PRESS RELEASE: Caviar, The Kid LAROI, and Confidentiality: The Secrets of George Mirosevich’s Elite Dining Experience

Caviar, The Kid LAROI, and Confidentiality: The Secrets of George Mirosevich’s Elite Dining Experience
NDAS on entry. Wagyu steaks flown in from Japan and private jets as standard. That’s life.
In a world where access is currency, and discretion is priceless, George Mirosevich is quietly becoming the most sought-after name in private-dining that you’ve never heard—until now. At just 30, George has carved out an elusive, rarefied niche: the personal chef to the 0.01%, where his craft is less about feeding the rich and more about seducing their senses.
George is a modern culinary enigma with chiselled good looks, fast-paced social videos, and a kitchen presence that’s equal parts Gordon Ramsay and GQ cover star. And while most chefs chase Michelin stars, George’s currency is far rarer: trust. The kind of trust that earns you a midnight call from a billionaire’s private assistant, asking if you’re free to jet to Monaco or Malibu—tonight. No cameras, no press releases. Just George, his knives, and the world’s most powerful people, waiting to be impressed.
“I’ve cooked in rooms where NDAs outnumbered the guests,” he laughs over a coffee in Sydney’s Double Bay, one of his few public haunts. “You don’t ask questions. You don’t post. You just serve the best thing they’ve ever tasted… and disappear.”
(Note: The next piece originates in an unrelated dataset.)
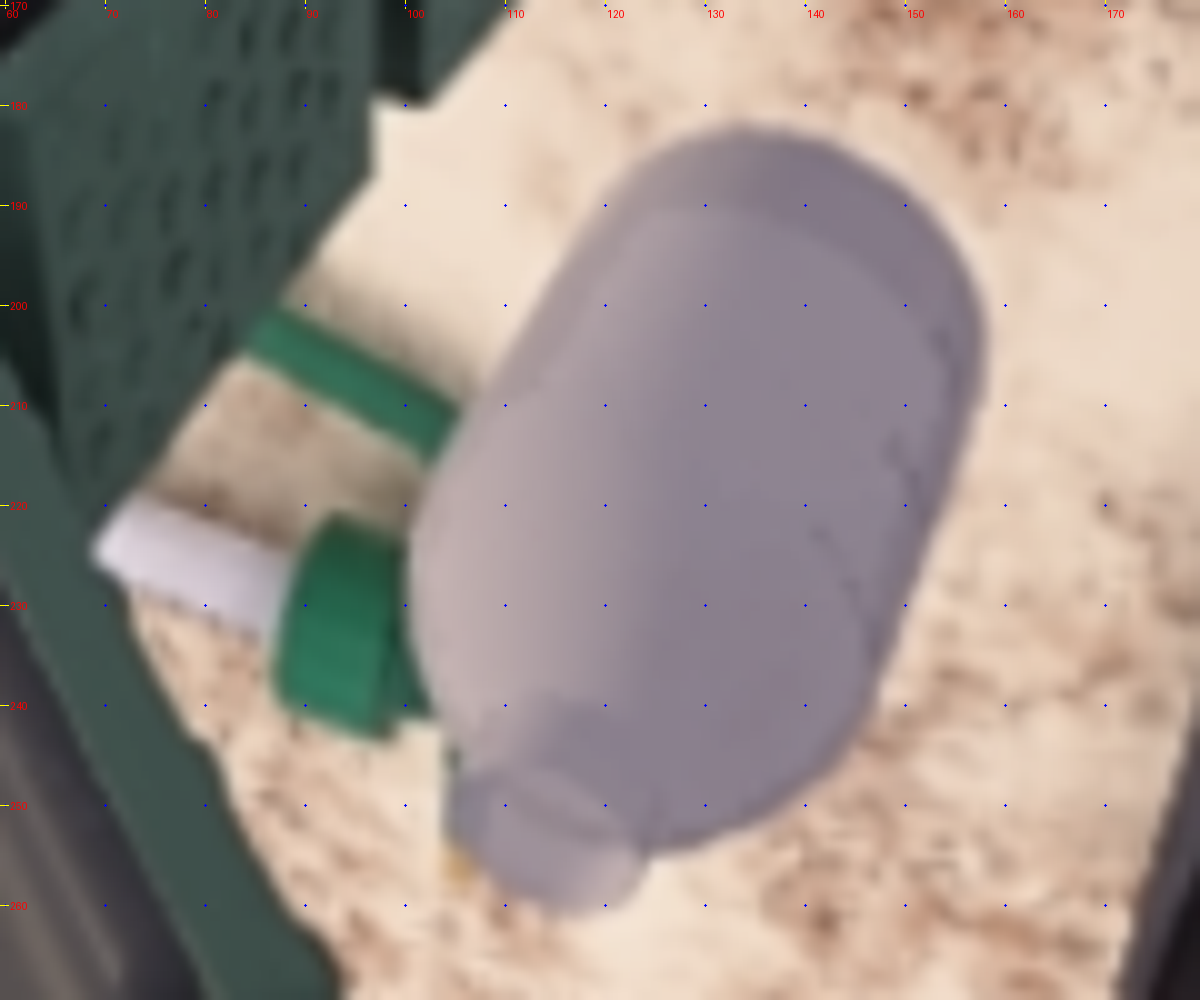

This was the case for George when he found himself having one of those weeks where nights blended into mornings and coffee was no longer scratching the surface. George, halfway down the freeway from Newcastle to Sydney (Australia), received the phone call. “George, the client is flying on a private jet from the US and needs dinner ready in three hours.” Without hesitation.Without a client name. No produce. With a drive that would equal George’s sleep total, the James Bond of cooking adventures began. Little did George understand he was about to cook for one of the biggest stars in the world, The Kid LAROI. Like something paranormal, George arrived, cooked and disappeared.
The next morning, after a routine sweat, the phone call arrived again. Only this time, it was lunch at 12 pm and a request to cook for The Kid LAROI for another seven days.
“I’ll always bet on the relationships you don’t see,” George shrugs, barely masking a grin.
That vanishing act is becoming harder to pull off. George is on the cusp of breaking out of culinary anonymity with the upcoming reality series Billion Dollar Playground—an unscripted eight-part immersion into Australia’s most elite service industry, funded by Luxico and airing globally across Binge (AU), BBC (UK), Brave (NZ), Corus (CA), and Talpa TV (NL).
Think Below Deck meets Succession—but instead of superyachts, the playground is Australia’s most palatial private estates. And threading it all together? George. The man they call when the caviar needs to be flown in, the wagyu marbled just right, and the champagne sabred perfectly on the third floor of a $50 million beach house.
George is slated for 15 guest appearances throughout the series—each an intoxicating peek into his quiet power in these high-net-worth circles. But in true George fashion, the biggest drama of the season doesn’t even make the screen.
“It’s not about being famous,” George says. “It’s about being famous to the right people. The ones who pick up the phone say, ‘Fly to Lake Como. The jet’s waiting.’”
For George Mirosevich, this is just the entrée. The main course is yet to come.
Billion Dollar Playground premieres Tuesday, 13 May at 10.00am AEST on BINGE, with new episodes dropping weekly.